It’s Time To Let Down Your Guard, Not Your Standards, By Building Healthy Boundaries Instead of Walls
In any healthy relationship, maintaining clear personal boundaries is essential, but how do they differ from walls? While walls entirely block intimacy to one’s inner world, boundaries establish the parameters to develop closeness at a pace that feels safe and comfortable. Understanding the nuances empowers healthier relating.
So, what are walls?
Unlike porous boundaries designed to protect inner well-being while allowing for selective intimacy, walls represent impenetrable barriers blocking access entirely. Walls signal unfinished inner work, past betrayal or mismanaged emotions manifesting in self-protection mechanisms ceasing all close relating.
Walls often arise from past hurts and ingrained interaction patterns making emotional availability impossible without first addressing core wounds. Dense walls disallow vulnerability crucial for relationships to deepen meaningfully. Left unaddressed, walls inevitably obstruct bonds from unfolding toward their full potential.
3 Signs You’re Building Walls:
- You completely shut down or withdraw when faced with conflict or difficult emotions.
- You refuse to let anyone get close or see your vulnerabilities.
- You make blanket rules that prevent intimacy, like “I never talk about my past” or “I don’t do emotional stuff.”
Boundaries, on the other hand, represent flexible guidelines communicating what behaviors or treatment feel acceptable. Boundaries shift as circumstances and closeness levels change over time. For example, early on, discussing traumatic events may cross a boundary, while later in an intimate bond, it represents care and vulnerability.
Boundaries foster connection through transparency of needs and expectations. Each person defines their own limits requiring respect and accommodation. Setting and upholding boundaries prevents resentment, leaves room for growth and facilitates trust.
3 Signs You’re Building Healthy Boundaries:
- You communicate your needs and limits clearly and directly.
- You have flexibility around your boundaries as trust builds in a relationship.
- You uphold your boundaries with compassion, not aggression or harshness.
Rigid walls that barricade the inner world require dismantling to allow intimate bonds to thrive.
The fix: Tear down walls, uphold boundaries.
Boundaries establish safe relating patterns while walls reinforce isolation. Identifying and working through past hurts or attachment issues enables replacing fortress walls with flexible, nuanced boundaries.

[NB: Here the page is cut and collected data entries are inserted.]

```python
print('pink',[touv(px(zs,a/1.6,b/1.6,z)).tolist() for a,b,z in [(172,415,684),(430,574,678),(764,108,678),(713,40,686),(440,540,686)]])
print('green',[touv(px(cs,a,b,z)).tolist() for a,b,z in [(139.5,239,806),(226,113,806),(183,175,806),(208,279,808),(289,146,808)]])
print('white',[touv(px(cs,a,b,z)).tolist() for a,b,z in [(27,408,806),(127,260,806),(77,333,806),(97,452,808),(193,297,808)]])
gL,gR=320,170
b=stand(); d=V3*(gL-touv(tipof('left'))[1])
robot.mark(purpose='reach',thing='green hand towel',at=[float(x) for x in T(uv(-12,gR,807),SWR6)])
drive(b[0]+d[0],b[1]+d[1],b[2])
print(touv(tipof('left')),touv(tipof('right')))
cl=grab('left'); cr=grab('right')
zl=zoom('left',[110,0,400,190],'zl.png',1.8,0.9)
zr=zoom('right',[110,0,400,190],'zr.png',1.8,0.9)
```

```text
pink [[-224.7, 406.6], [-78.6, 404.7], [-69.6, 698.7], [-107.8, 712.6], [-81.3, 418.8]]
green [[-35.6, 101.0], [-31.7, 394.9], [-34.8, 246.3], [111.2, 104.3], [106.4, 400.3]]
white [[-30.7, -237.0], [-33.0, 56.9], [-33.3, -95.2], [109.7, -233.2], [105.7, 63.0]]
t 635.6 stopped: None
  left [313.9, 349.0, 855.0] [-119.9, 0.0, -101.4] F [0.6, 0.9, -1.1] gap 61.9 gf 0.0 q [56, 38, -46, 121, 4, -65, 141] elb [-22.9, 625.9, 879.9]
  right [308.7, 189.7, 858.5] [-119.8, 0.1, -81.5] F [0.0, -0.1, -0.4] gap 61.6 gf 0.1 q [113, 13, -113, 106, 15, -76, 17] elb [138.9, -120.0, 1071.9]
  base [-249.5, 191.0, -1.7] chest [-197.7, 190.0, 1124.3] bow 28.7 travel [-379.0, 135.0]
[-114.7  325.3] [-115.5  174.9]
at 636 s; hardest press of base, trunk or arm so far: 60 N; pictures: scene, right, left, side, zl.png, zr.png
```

Let’s look at a few scenarios with scripts on how to flip your default response from building walls to establishing healthy boundaries:
- Wall: “I’m not going to your family event. I don’t do that kind of thing.” Boundary: “I’m not ready to attend a big family gathering yet. But I’d love to meet your parents for a casual dinner sometime soon.”
- Wall: “Don’t ask me about my ex. That part of my life is over and I never talk about it.” Boundary: “I’m not comfortable going into detail about my past relationship right now. Maybe we could discuss it another time.”
- Wall: “You’re working late again? Forget it, I’m done with this relationship.” Boundary: “I feel disconnected when you work late often. Could we set aside regular couple time? It’s important to me.”
In the above examples, the shift from walling off to protect oneself from potential harm is traded for assertive expression of needs and feelings.
“Boundaries are not walls. They are the personal property lines that allow you to defend your dignity and wholeness without building walls against others. They define what you are willing to put up with from any given person in any given situation.” — Shelly Van Cleve, author of “Boundaries: How to Set Them, How to Keep Them”
Here are 5 steps for setting healthy boundaries:
1. Get clear on your values and needs. Reflect on what is truly important to you and where you need to draw lines to feel respected, safe, and able to show up as your authentic self.
2. Learn to tune into your feelings. Feelings like resentment, anger, discomfort are cues that a boundary has been crossed. Pay attention to these signals.
3. Communicate directly but kindly. When a boundary is crossed, speak up clearly but without blaming. Use “I” statements like “I feel disrespected when…” to explain your perspective.
4. Decide consequences ahead of time. Know what you will do if your boundary continues to be violated, such as removing yourself from the situation. Consistent follow-through is key.
5. Start small and work your way up. Setting boundaries, especially with loved ones, can be tough. Begin with lower-risk scenarios to build confidence before addressing bigger issues.
The key is being proactive rather than waiting to be mistreated. Boundaries pivot the focus to articulating your standards for being treated with care and consideration. With practice, asserting boundaries gets easier and sets the stage for healthier relationships.